How France discovered its own Anne Frank

Hélène Berr was just 24 when she was murdered by the Nazis.

November 13, 2008 11:44
Hélène Berr (left) relaxes with her family and lover, Jean Morawiecki, outside Paris in the summer of 1942

By

Gerald Jacobs,

Gerald Jacobs

4 min read

At the wedding of François Job to Denise Berr in Paris on August 12 1943, the guests walked in procession from the town hall, along the elegant streets of the seventh arrondissement to the bride's parents' apartment. It was a remarkable sight, not least because every member of the party was wearing a yellow star - the badge of shame imposed upon Jews by the city's Nazi occupiers.

At the Berrs' home, the religious ceremony was performed by the Chief Rabbi of Paris, even though, as Mariette Job, daughter of François and Denise, born in 1950, now puts it: "We didn't think of ourselves first and foremost as Jewish. We would say we were French, of Israelite origin." This was how most French Jews had seen themselves for 150 years. But being an integral part of the fabric of French citizenry was of no consequence in the face of the Nazis' vicious Jew-hatred.

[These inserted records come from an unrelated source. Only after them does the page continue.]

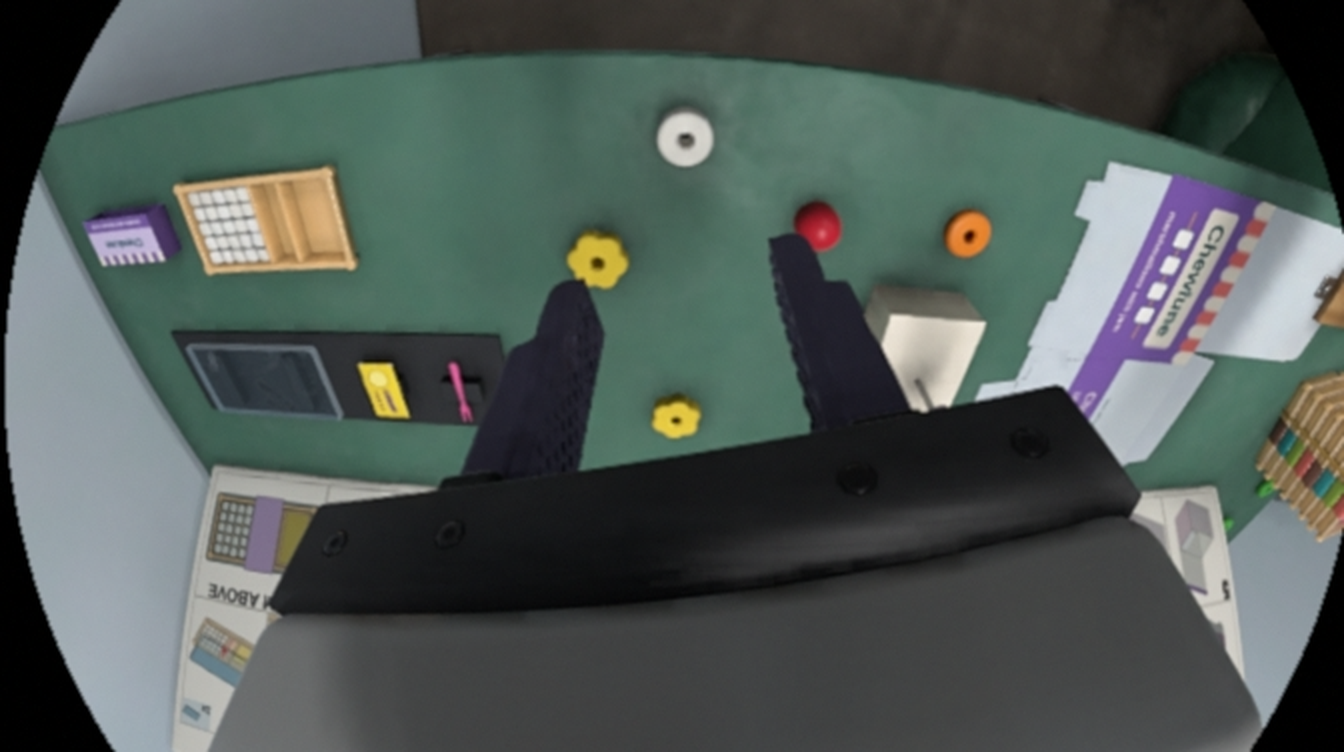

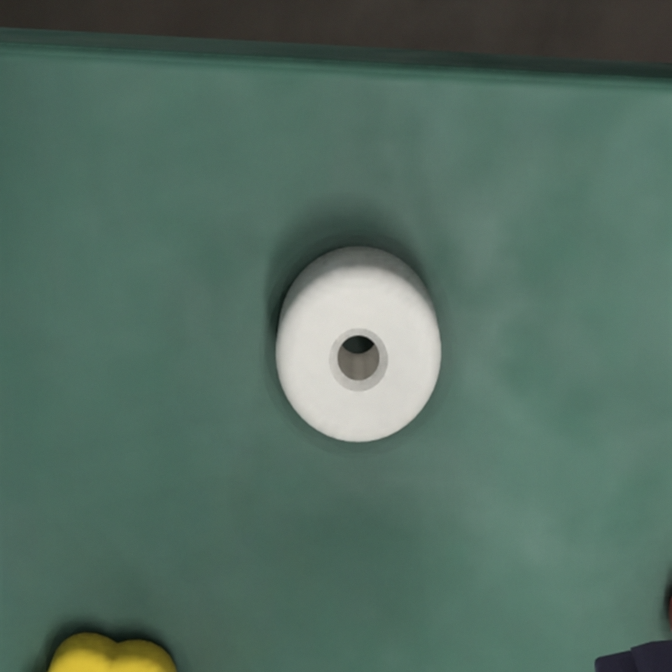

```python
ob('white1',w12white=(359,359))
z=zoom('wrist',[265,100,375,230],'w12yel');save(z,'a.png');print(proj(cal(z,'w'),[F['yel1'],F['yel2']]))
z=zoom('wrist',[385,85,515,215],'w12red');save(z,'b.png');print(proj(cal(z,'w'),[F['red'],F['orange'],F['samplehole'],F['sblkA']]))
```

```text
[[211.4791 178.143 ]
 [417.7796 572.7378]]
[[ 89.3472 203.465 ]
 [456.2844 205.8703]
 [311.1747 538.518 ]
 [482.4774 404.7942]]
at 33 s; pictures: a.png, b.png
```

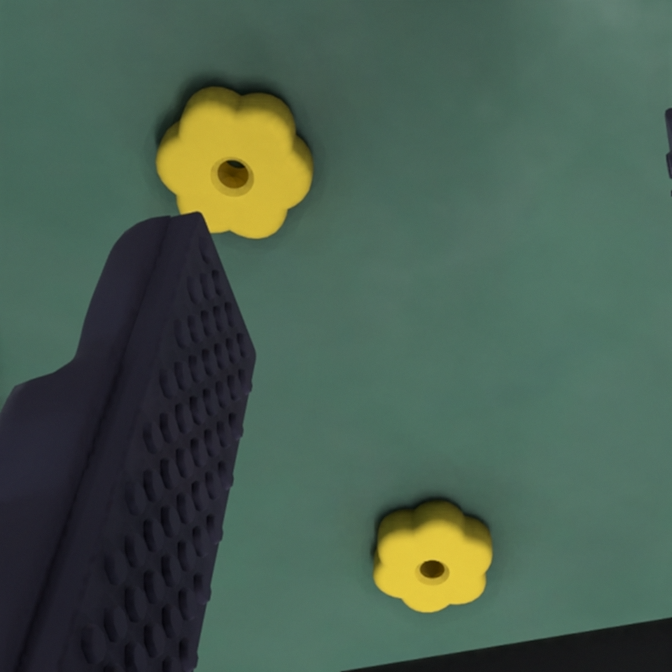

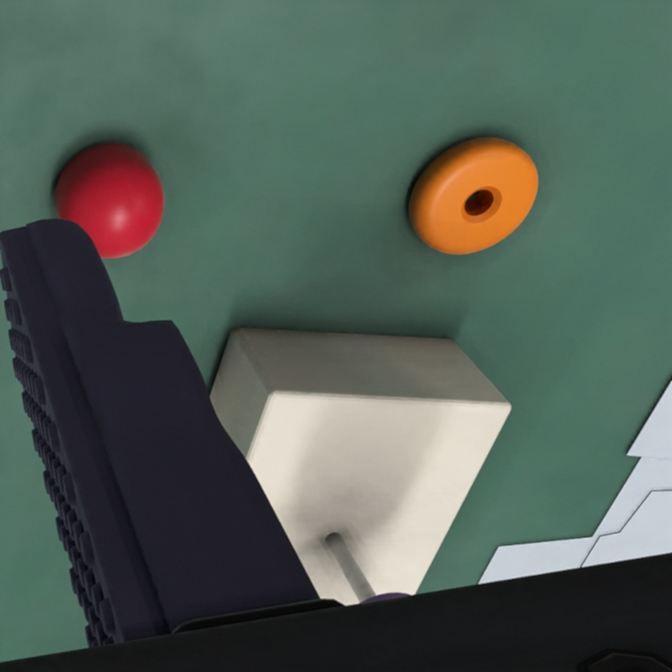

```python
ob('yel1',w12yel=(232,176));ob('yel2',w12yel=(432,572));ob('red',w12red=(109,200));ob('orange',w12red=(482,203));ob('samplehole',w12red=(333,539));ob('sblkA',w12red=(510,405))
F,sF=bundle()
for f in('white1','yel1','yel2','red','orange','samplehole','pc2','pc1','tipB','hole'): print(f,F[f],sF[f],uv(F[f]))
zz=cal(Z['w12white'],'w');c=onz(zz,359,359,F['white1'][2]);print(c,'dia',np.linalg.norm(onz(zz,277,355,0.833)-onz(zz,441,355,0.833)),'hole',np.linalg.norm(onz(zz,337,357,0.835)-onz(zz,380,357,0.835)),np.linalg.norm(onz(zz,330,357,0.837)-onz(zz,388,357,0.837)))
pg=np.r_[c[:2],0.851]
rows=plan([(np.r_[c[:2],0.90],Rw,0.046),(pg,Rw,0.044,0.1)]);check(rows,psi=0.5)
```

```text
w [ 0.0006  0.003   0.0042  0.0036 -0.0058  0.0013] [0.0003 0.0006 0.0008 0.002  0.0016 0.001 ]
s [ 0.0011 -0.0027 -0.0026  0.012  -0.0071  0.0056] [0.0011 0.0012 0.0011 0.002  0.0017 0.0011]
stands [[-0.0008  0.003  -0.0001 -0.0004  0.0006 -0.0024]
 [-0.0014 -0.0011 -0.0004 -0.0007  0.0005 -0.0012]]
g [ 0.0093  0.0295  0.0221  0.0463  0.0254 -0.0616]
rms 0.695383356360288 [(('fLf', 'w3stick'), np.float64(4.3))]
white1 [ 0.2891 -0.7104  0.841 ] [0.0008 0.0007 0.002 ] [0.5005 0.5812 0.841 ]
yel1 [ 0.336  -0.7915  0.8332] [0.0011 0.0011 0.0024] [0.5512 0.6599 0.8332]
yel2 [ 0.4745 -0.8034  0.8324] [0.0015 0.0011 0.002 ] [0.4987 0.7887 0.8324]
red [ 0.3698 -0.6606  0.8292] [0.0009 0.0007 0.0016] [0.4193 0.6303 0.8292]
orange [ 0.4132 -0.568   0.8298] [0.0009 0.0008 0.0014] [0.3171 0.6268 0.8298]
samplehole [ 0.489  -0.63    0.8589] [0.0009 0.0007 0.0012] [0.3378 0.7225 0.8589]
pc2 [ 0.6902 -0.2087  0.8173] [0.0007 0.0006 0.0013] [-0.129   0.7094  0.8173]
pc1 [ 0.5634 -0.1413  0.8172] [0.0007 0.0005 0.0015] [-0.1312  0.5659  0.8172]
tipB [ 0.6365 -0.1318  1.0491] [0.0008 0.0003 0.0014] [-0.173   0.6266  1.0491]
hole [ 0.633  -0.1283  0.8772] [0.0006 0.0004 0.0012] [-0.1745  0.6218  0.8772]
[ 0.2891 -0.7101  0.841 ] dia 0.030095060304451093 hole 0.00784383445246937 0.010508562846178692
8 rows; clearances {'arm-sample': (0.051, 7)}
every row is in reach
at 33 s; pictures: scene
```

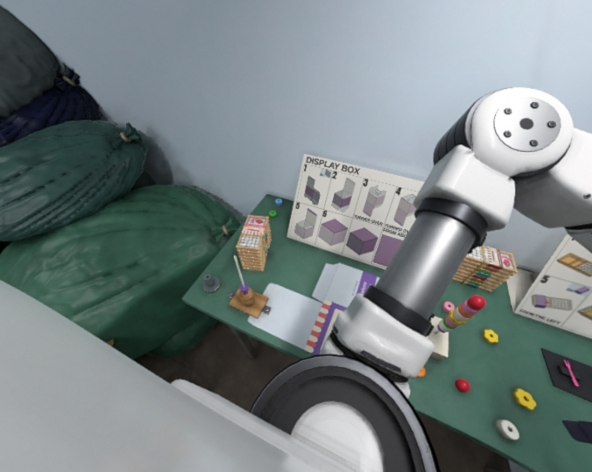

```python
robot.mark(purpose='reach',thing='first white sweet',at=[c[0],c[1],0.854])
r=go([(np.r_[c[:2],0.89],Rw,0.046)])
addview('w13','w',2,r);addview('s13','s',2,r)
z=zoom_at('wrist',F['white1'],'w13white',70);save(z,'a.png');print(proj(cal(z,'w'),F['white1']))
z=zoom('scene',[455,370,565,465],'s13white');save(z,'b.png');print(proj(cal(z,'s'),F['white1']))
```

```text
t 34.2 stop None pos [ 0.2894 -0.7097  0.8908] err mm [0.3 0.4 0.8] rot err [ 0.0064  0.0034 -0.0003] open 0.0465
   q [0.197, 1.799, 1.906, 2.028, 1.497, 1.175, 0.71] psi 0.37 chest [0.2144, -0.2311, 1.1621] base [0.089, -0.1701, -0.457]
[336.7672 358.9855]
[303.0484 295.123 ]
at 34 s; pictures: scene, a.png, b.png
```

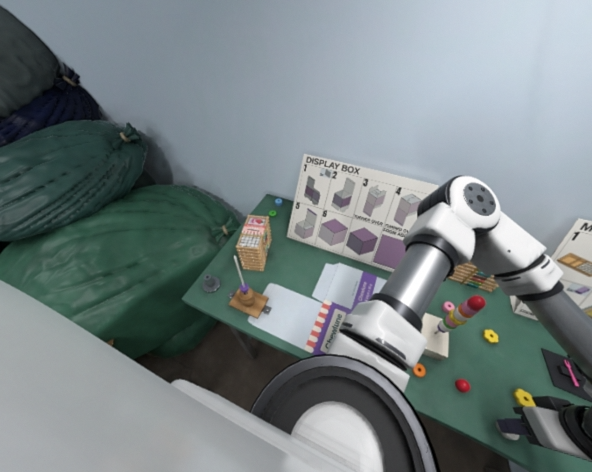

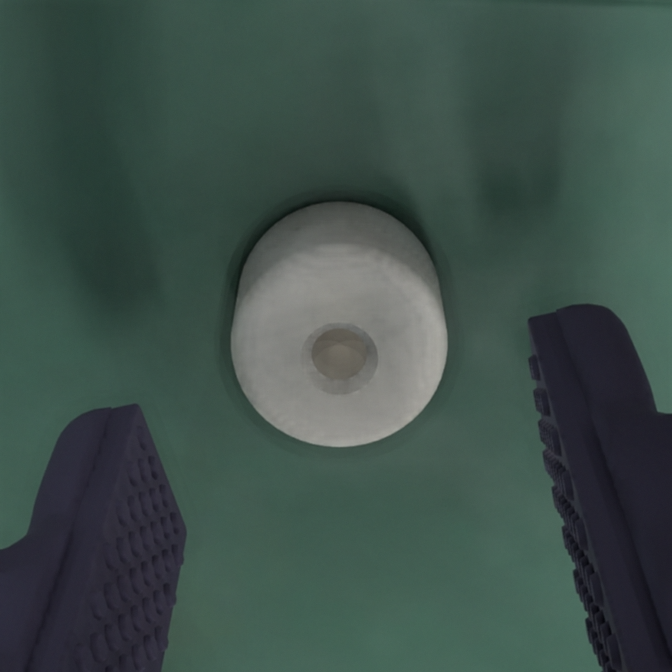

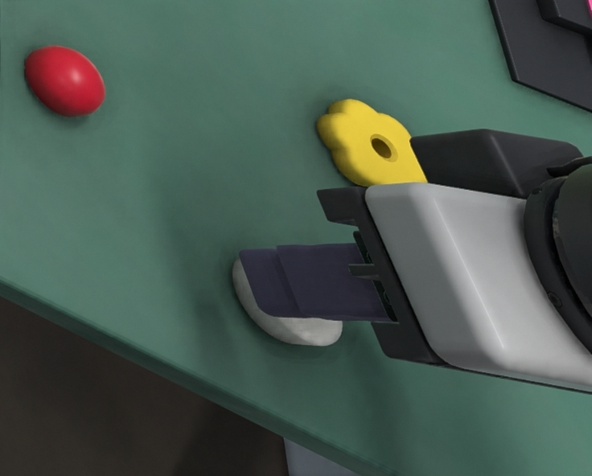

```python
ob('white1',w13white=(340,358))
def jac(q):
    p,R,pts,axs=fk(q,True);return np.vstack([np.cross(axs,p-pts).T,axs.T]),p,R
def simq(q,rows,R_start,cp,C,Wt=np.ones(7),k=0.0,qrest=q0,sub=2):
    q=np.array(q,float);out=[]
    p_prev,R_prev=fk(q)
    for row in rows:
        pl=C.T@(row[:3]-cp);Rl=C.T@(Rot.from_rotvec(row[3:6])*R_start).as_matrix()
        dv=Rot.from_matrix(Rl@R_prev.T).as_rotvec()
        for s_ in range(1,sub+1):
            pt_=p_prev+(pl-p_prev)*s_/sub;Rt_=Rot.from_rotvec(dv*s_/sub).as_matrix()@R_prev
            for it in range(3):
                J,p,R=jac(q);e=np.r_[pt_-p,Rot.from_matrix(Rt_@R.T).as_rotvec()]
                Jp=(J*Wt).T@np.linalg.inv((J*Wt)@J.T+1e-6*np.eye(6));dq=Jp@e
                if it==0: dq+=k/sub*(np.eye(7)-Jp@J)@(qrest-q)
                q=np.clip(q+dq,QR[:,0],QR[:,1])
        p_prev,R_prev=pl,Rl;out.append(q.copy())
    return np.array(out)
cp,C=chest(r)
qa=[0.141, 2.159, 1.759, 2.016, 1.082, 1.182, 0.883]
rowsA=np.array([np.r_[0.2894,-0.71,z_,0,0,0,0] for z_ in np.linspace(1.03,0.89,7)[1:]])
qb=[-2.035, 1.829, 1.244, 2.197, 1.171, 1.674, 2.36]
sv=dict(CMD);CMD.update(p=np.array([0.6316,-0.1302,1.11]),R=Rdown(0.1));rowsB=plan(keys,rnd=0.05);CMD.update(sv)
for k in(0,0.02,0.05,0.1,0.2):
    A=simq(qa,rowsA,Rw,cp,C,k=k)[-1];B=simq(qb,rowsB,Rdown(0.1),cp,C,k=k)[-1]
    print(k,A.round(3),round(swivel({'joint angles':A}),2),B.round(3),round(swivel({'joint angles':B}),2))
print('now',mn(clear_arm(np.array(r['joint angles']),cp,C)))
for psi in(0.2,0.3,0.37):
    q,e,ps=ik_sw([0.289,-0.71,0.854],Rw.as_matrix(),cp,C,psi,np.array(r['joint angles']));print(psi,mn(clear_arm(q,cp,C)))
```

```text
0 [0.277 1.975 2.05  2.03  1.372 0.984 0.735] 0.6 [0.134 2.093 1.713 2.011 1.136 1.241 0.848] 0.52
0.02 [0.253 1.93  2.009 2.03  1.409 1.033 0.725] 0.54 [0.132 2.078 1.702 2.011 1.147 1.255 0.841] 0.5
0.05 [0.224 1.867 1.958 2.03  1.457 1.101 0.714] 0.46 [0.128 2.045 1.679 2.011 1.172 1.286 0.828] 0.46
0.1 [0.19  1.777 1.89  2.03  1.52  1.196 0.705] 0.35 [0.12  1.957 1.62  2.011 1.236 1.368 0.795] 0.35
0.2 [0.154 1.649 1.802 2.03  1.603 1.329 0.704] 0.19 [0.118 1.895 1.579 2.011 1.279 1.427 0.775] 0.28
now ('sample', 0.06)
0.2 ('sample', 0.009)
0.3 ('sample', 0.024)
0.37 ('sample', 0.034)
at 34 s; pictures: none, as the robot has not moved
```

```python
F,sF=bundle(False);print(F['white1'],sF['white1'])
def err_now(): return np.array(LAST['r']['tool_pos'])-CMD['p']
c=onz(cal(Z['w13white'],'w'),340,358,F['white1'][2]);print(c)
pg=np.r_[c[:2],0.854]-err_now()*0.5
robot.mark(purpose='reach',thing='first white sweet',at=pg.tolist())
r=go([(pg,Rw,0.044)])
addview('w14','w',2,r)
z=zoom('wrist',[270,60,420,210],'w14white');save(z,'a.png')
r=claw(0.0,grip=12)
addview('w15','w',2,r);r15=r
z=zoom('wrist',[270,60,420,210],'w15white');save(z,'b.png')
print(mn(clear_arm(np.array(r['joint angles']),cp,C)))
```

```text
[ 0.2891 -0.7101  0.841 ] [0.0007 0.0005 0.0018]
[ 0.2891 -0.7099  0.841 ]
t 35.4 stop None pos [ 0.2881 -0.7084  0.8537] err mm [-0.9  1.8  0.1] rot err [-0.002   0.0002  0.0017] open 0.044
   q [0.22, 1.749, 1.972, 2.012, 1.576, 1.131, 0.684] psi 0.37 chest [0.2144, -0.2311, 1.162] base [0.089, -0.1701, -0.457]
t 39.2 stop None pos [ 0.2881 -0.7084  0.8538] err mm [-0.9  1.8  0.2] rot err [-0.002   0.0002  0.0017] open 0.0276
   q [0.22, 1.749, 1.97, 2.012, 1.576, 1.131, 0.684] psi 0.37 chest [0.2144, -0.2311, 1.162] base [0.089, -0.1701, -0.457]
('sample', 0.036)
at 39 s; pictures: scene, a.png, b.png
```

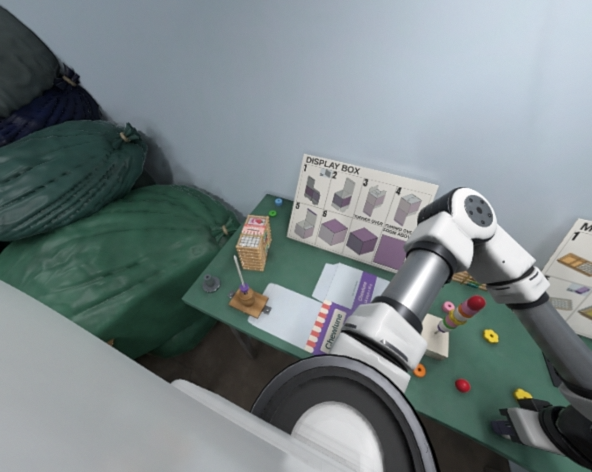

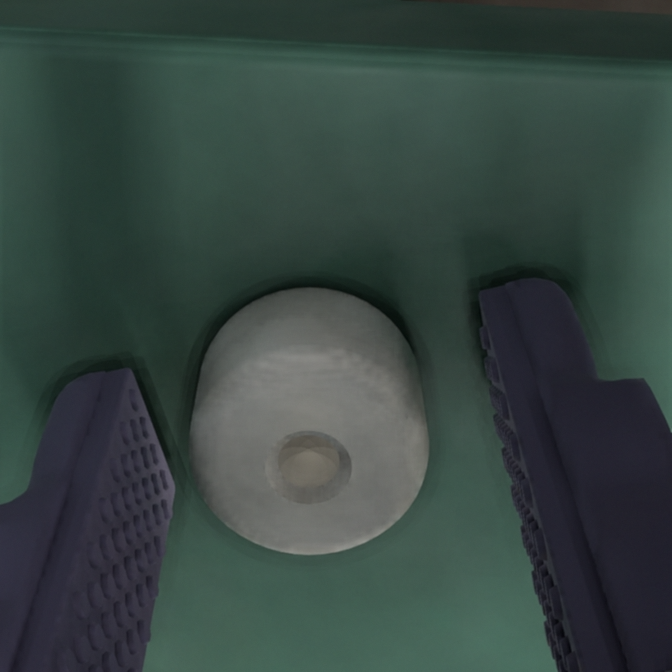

Nowhere has this simple fact been made more plain than in the diary kept during those years by Denise Berr's sister Hélène, a literature student at the Sorbonne. Today, thanks to the efforts of Mariette, Hélène's niece, her diary can be read well beyond the family circle. In fact, it already has been by thousands of readers in France, where Hélène Berr has become known as the "French Anne Frank".

Certainly there are similarities between the two young women. Like Anne Frank, Hélène Berr died in Bergen-Belsen shortly before it was liberated in 1945. She was 24. And, as with Anne Frank, her literary gifts have come to be posthumously appreciated throughout the world - publishing rights for Berr's Journal have so far been negotiated in 20 countries.